ITV News UK Editor Paul Brand has the latest developments on the alleged No.10 party scandal which has forced the resignation of Allegra Stratton amid an angry public backlash
Boris Johnson's former press secretary Allegra Stratton has resigned from government after ITV News revealed a video showing her laughing with No 10 staff about an alleged Covid-rule-breaking party in Downing Street last Christmas.
In the footage staff can be heard making references to “cheese and wine”, while Mr Johnson's then spokesperson Ms Stratton remarked there was “definitely no social distancing.”
Speaking through tears, Ms Stratton gave a statement to broadcasters saying she would "regret those remarks for the rest of my days", as she confirmed she had quit as an adviser to the prime minister.
The former journalist, who previously worked for ITV News and the BBC, offered her "profound apologies".
"My remarks seemed to make light of rules, rules that people were doing everything to obey. That was never my intention."
Prime Minister Johnson also apologised for the video, which he said "sickened" him.
In PMQs on Wednesday, Mr Johnson said he was "furious" to see the leaked recording but added he has been "repeatedly reassured" there was no party.
The prime minister has asked Cabinet Secretary Simon Case to investigate whether events in Number 10 last year broke strict lockdown rules enforced in England last December.
The alleged party is said to have taken place on December 18 while millions of people in the UK were being forced to avoid socialising because of coronavirus lockdowns.
What are the possible routes of investigation into the alleged No.10 Christmas party?
At the time London was in Tier 3 restrictions, under which the law clearly stated: “No person may participate in a gathering in the Tier 3 area which consists of two or more people, and takes place in any indoor space.”
The prime minister agreed to provide the Metropolitan Police with any information the government has about Downing Street parties, with the force currently considering whether it should investigate.
Ms Stratton told reporters: "Working in government is an immense privilege. I tried to do right by you all, to behave with civility and decency and up to the high standards you expect of Number 10."
She said she understood the "anger and frustration" people feel.

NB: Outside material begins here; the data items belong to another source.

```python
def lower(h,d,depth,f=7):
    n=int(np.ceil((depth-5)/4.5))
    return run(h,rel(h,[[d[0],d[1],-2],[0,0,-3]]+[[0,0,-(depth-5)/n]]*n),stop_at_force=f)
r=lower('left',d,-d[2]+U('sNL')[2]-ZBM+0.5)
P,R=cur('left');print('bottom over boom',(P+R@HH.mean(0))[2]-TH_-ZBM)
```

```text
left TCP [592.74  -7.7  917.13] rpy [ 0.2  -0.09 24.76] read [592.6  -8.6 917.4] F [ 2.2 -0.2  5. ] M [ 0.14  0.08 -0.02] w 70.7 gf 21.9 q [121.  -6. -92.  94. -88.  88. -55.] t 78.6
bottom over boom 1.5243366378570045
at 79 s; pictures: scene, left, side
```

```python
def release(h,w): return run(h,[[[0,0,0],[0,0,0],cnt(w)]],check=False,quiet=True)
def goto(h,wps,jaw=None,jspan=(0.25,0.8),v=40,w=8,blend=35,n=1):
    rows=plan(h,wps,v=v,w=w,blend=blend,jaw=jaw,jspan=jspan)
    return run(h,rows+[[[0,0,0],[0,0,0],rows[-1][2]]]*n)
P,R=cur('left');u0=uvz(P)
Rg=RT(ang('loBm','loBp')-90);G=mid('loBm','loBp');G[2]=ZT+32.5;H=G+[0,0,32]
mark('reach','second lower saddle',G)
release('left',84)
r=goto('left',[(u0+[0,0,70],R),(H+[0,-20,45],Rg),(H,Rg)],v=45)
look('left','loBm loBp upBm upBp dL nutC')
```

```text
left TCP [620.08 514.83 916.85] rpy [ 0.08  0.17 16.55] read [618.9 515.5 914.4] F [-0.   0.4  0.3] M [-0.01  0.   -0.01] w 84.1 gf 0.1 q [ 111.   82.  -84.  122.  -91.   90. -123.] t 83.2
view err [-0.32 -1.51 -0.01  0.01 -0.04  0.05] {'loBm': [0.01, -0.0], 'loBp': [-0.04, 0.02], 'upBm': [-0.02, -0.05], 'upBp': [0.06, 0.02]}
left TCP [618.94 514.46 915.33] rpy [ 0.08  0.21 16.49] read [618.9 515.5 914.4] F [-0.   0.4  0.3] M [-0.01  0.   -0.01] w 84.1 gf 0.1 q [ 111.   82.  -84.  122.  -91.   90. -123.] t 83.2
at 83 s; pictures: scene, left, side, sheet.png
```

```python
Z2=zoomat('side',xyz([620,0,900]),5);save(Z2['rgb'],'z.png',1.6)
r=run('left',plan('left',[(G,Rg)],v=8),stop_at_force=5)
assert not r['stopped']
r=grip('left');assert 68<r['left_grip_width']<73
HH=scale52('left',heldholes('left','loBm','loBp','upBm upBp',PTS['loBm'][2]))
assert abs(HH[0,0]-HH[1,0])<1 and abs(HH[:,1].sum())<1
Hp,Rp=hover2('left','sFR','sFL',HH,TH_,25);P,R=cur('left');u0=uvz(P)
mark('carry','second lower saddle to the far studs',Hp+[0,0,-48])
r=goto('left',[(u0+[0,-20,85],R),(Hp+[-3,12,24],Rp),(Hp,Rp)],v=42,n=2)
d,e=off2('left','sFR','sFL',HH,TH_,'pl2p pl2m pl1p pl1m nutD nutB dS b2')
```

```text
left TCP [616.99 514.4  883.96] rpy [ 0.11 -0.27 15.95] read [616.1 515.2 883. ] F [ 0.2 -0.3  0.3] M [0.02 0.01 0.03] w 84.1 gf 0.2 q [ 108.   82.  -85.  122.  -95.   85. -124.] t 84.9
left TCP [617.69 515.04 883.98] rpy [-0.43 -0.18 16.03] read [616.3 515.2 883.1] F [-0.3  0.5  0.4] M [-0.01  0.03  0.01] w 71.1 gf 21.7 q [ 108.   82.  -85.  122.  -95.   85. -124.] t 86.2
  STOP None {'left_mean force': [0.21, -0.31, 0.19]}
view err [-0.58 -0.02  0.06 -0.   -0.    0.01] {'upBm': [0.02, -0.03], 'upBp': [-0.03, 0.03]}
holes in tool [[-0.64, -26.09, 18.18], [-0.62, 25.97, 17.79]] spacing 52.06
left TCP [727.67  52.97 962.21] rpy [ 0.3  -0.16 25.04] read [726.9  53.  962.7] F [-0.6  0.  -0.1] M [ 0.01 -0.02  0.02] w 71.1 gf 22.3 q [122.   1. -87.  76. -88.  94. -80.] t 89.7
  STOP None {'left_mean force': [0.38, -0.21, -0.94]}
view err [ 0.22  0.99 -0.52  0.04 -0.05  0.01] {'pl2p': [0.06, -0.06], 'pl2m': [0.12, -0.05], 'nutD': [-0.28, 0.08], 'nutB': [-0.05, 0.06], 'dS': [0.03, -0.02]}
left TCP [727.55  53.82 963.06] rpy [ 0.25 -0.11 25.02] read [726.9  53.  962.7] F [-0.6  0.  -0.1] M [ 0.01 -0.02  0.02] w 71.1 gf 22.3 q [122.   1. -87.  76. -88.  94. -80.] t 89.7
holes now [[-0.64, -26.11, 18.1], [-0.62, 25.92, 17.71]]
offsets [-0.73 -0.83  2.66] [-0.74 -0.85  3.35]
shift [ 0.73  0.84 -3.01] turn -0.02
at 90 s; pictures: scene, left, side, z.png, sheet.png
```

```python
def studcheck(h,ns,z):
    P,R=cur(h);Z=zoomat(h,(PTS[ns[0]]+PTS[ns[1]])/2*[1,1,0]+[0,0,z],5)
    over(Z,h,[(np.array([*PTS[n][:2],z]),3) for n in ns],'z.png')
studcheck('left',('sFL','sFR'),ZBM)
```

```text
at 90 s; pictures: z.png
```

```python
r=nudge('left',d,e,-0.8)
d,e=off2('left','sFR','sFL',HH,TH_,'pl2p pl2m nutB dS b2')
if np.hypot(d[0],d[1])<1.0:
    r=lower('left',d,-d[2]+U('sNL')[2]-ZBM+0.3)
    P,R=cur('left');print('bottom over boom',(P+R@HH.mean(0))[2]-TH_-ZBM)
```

Watch the video of Allegra Stratton laughing about an alleged party in No 10 last Christmas
"To all of you who lost loved ones, who endured intolerable loneliness and who struggled with your businesses, I am truly sorry and this afternoon I am offering my resignation to the prime minister."
Meanwhile, the most senior civil servant at the Department for Education has apologised for a party attended by several members of staff on December 10 last year.
Susan Acland-Hood admitted attending the party, which she said was instigated by former Education Secretary Gavin Williamson.
She told the Commons Public Accounts Committee: "While this was a work-related gathering, looking back we accept that it would have been better not to have gathered in this way at that particular time."